Construction Paper

Imagine you are assigned the task of building a skyscraper in Chicago. Your task, should you choose to accept it, would be to make the major decisions for the project by keeping in touch with the architects and major contractors. The catch? The year is 1929 and you are located in Dubuque, Iowa, some 175 miles from Chicago. You will also have very limited access to the telephone. I sure hope you know how to use a typewriter!

The story of how Mundelein College was constructed unfolds in the letters and telegrams housed in the Mundelein College Collection located at the Women and Leadership Archives. The Sisters of Charity of the Blessed Virgin Mary (BVM) kept the letters they received and carbon copies of the letters they sent. In-between the letters are lists of the cost of building materials, contract bids, budget reports, and general plans for the college. A majority of the letters are between Nairne Fisher, architect, and Sister Mary Realmo and Reverend Mother Isabella, head of the Order of the BVM.

An example of a copy of a letter sent by Mother Isabella.

An example of a copy of a letter sent by Mother Isabella.

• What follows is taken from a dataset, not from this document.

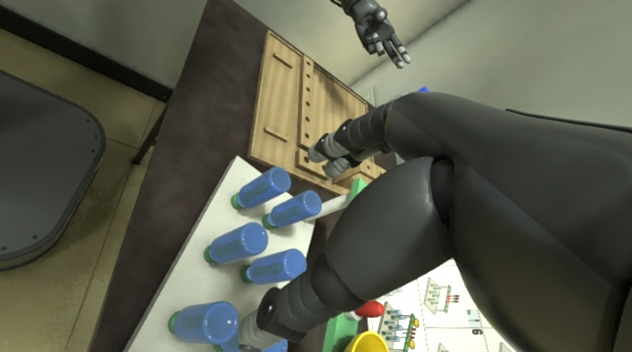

Example of Nairne Fisher answering a question posed to him in a prior letter and an example of suggestions for substitutes in building materials

Example of Nairne Fisher answering a question posed to him in a prior letter and an example of suggestions for substitutes in building materials

Many of the letters are fascinating because the content of the letters can be as short as a text message or a quick email today, but others are several pages long and include additional materials related to construction. Phone calls appear rare and some letters are in response to a message left after a missed phone call. In person visits were few and far between. Without the use of today’s technology, communicating decisions about Mundelein College through letters was very important. A simple question may have taken days to get an answer. Another thing to keep in mind is that construction of Mundelein College happened during the Great Depression after the stock market crash of October 1929.

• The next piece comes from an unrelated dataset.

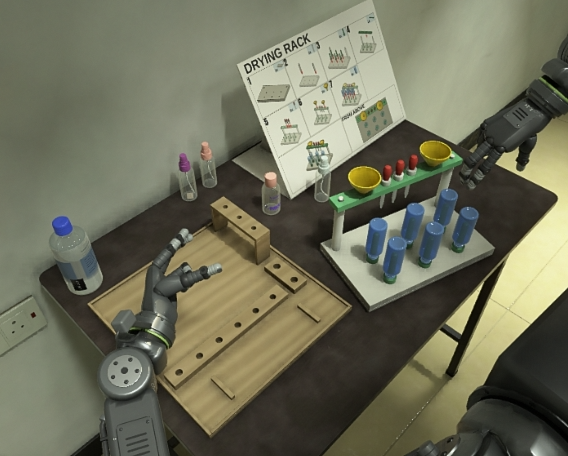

The correspondence between the sisters and the numerous people contracted to build the college, shows the dedication of the sisters to the school as well as the frustrations of planning and budgeting. Many letters are spent on managing finances and the costs of construction materials. The sisters were meticulous about ensuring quality products at reasonable prices. They ask questions for clarification and constantly crunch numbers to see where the finances stand. Some letters highlight the problems with building the college. Prices for materials sometimes went up during construction, altering the budget, or there were a few miscommunications about how something was to be done. Some of these issues may have been exacerbated by the time it took to communicate back and forth via letters.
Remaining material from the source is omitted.